Bush Might Never Tell You, But Iran Rules the Roost

March 12, 2007 — Baghdad ( EXCLUSIVE) —  I drove in Baghdad the other night from Kuwait with little or no trouble — except that I received a speeding ticket from one of the new Iraqi traffic police who was riding a pretty small pink Vespa motor scooter.  I could have outrun him, but a simple $5.00 bill “paid the ticket” anyway.

Not being a pansy, I checked into a cheap hotel that was not in the Green Zone.  I like to go native.  It’s difficult, however, when you are blonde with blue eyes — even though I was wearing local dress.  I don’t think I fooled anybody, but then again, I am neither Sunni nor Shi'a, so I knew I could roam freely in my Gucci sandals.

I have traveled to Baghdad to witness the historical (or hysterical) meeting between United States and Iranian officials who met publicly in Iraq this weekend.

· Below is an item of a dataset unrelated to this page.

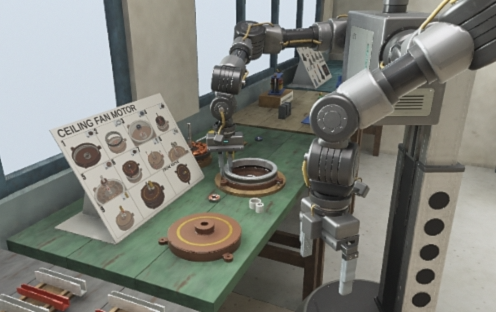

The problem to be resolved: making sure the Sunni minority can protect itself against the Shi'a majority now in control of Iraq.

I was also scheduled to have dinner with Iraqi Vice President Tariq al-Hashimi. I call him Hash.  We go back a long time by Iraqi standards — two days.

At any rate, it turned out that Hash had flown the coop (pardon the pun) and jetted off to Iran for a tête-à-tête with Iranian fist vice president Parvis Davoudi.  I have also met him at my cousin’s home and picked up his nickname as well; Dave. 

So I was out of luck and pretty upset — but luckily, Hash telephoned very late after his meeting with Dave and filled me in.

So here’s an exclusive for you:

Hash is a Sunni.  Now, remember: most of the Iranians in power now are Shi'a.  That’s not good, at least for Hash and his friends.

At the American-Iranian meeting the day before Hash left, it was agreed that Iran would meet with someone from the Iraqi Sunni community and try to work something out to soothe the Sunnis as Iraq attempts to put together a new framework with Iran.  The United States representatives in Baghdad are also very unhappy with the Shi-a-on-Shi'a coziness between Baghdad and Tehran, so it insisted that the Sunnis get a fair deal from Iran as well. How we in the U.S. can insist on anything from Iran is tough to understand — but it sounds good.

Hence Hash, takes off to see Dave and a few other Iranian officials. 

I didn’t envy him — having gone begging to the most powerful nation in the Middle East aside from Israel.

What struck me though was that given his family background he is definitely not talking to Iran as simply another Iraqi official.  Instead he is there as a Sunni representative.

Weird is not the exact word to describe this — but I will settle for creepy.